Gandhi, a retired accountant, said he doesn’t like the way technology is abused by those who target older people with anxious sales pitches and otherwise invade their privacy. But whether it’s a Zoom class or communicating with his family, he doesn’t want to be left behind.
“There is no other way out,” said Gandhi.
Pete Matus, teacher and event coordinator at the Pasadena Senior Center, told me the pandemic has turned many members into tech savvy. They bought tablets and smartphones and learned how to shop, explore social networks and take online courses.
There were a few glitches. Namely, a few cases of people who forgot to turn off the video stream while responding to nature’s calls. And not everyone has embraced the modern world, but the majority have.
“I would say about 80% of them are there to change over time,” said Matus, who teaches an iPhone and iPad course and told me that on scenic walks, seniors learn photography. and how to edit their reels.
Dr. Gene Dorio, a geriatric home specialist in Santa Clarita, told me that he tells technology-resistant patients that they are perfectly capable of learning the basics.
“I think we’re told or made to believe that the technology is over our heads, but that’s nonsense, because once you learn it, you realize it’s not is not a problem,” said Dorio, a member of the LA County Commission for the Elderly.
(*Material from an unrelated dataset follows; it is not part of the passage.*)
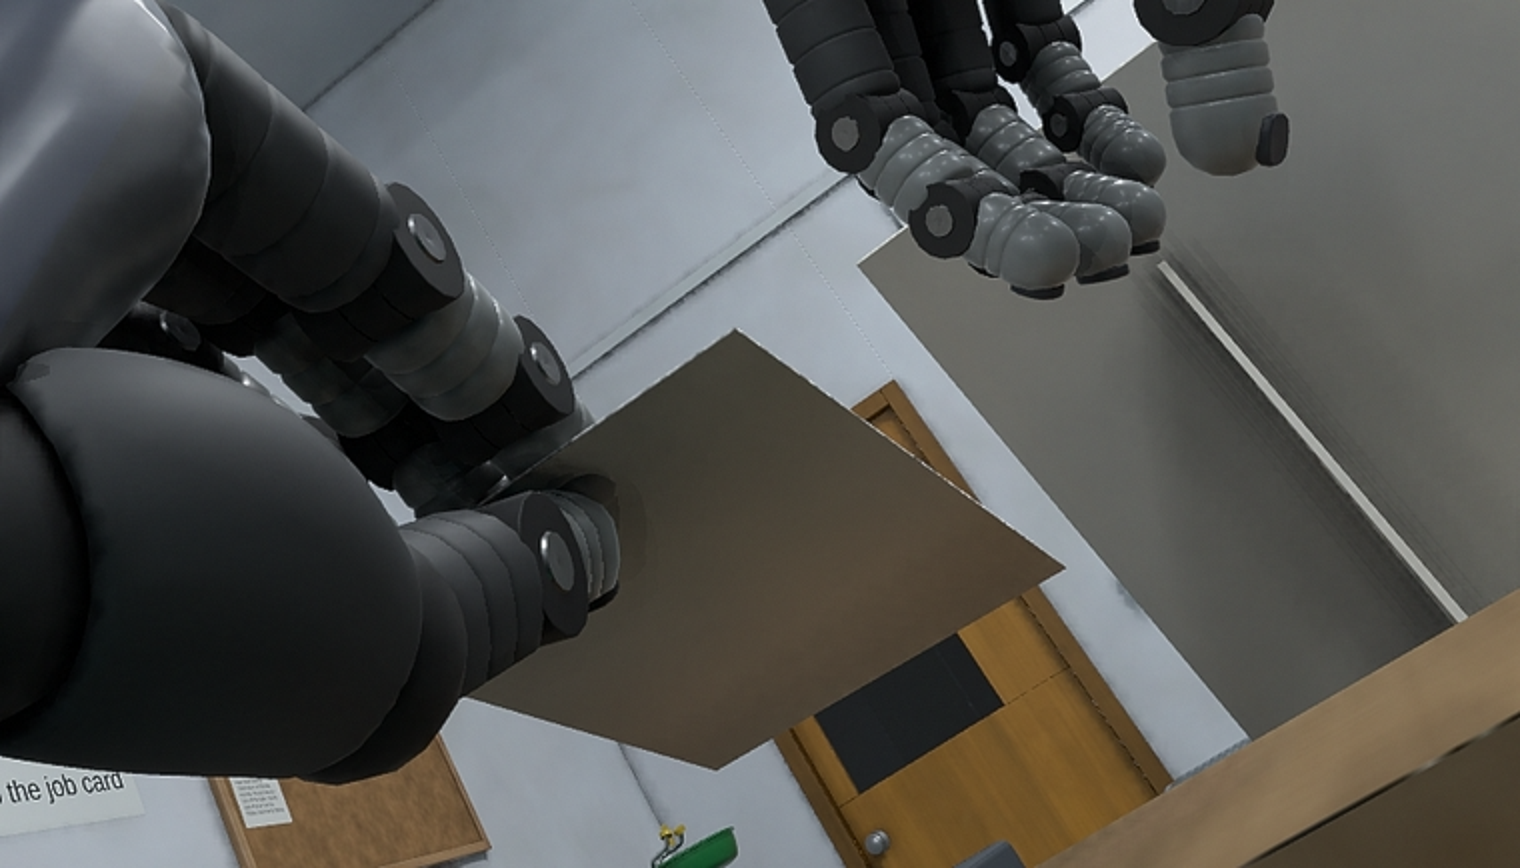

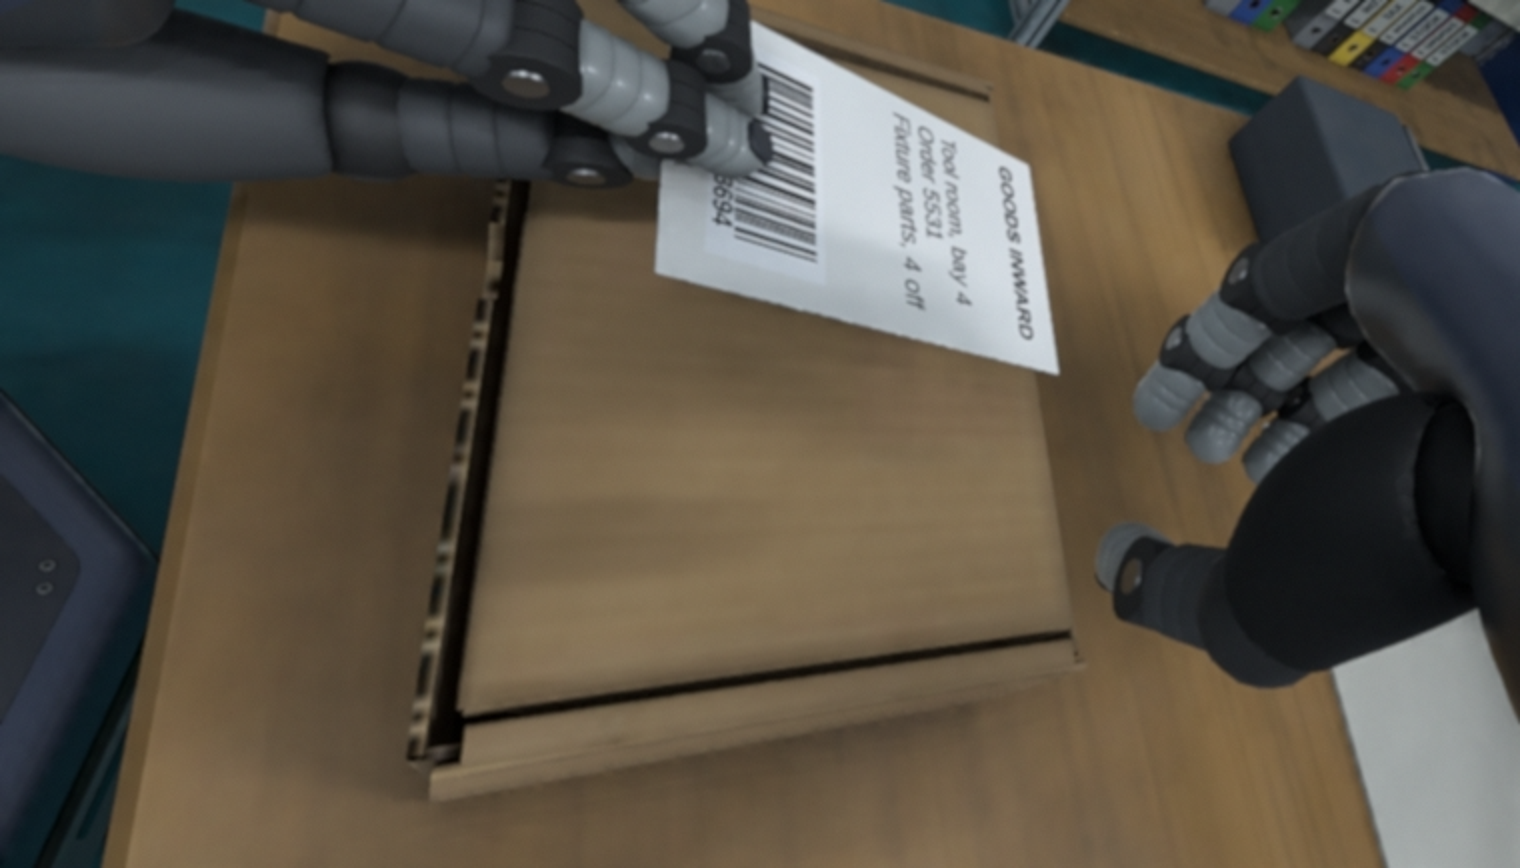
Dorio told me that he recently visited a 95-year-old patient in a home where the temperature matched her age. She thought the AC unit was broken. Dorio took a look, replaced a battery, and the temperature dropped 10 degrees during the time he was there.
Family members and others should watch out for frail older people, especially amid deadly heat waves, Dorio said, and help them get a little more familiar with the technology. And senior centers and other organizations must emphasize the importance of technology as potentially life-saving, with various SOS devices capable of detecting a fall or other emergency.
We just need to make sure, with all this technology on the loose, that patient privacy is protected and that telemedicine is not corrupted, and that life-saving gadgets are available to the many rather than the few. -ones.
This brings me back to my death and resurrection 10 years ago. I went into cardiac arrest post-surgery after knee replacement, but was quickly resuscitated and left the hospital with a new knee and a pacemaker. I then had a second knee replacement a few months later and was still alive on the second try.
If my heart skips, I use a pacemaker monitor to read my condition and alert my cardiologist. When I visited with Dr. Leslie Saxon last week, she said I could have foot surgery if I wanted. She suggested I consider a smartwatch because wherever I am it can monitor my heart rate and even do an EKG, which I can download and send to her.
It might help if, to celebrate the 10th anniversary of my death, I enroll in the MindBody dance class in Culver City, as Professor Dougherty suggested.
I told Dougherty I had a planted foot and two knee replacements.
“Everyone in class has artificial joints,” she said.
The trick is to keep moving forward, no matter what.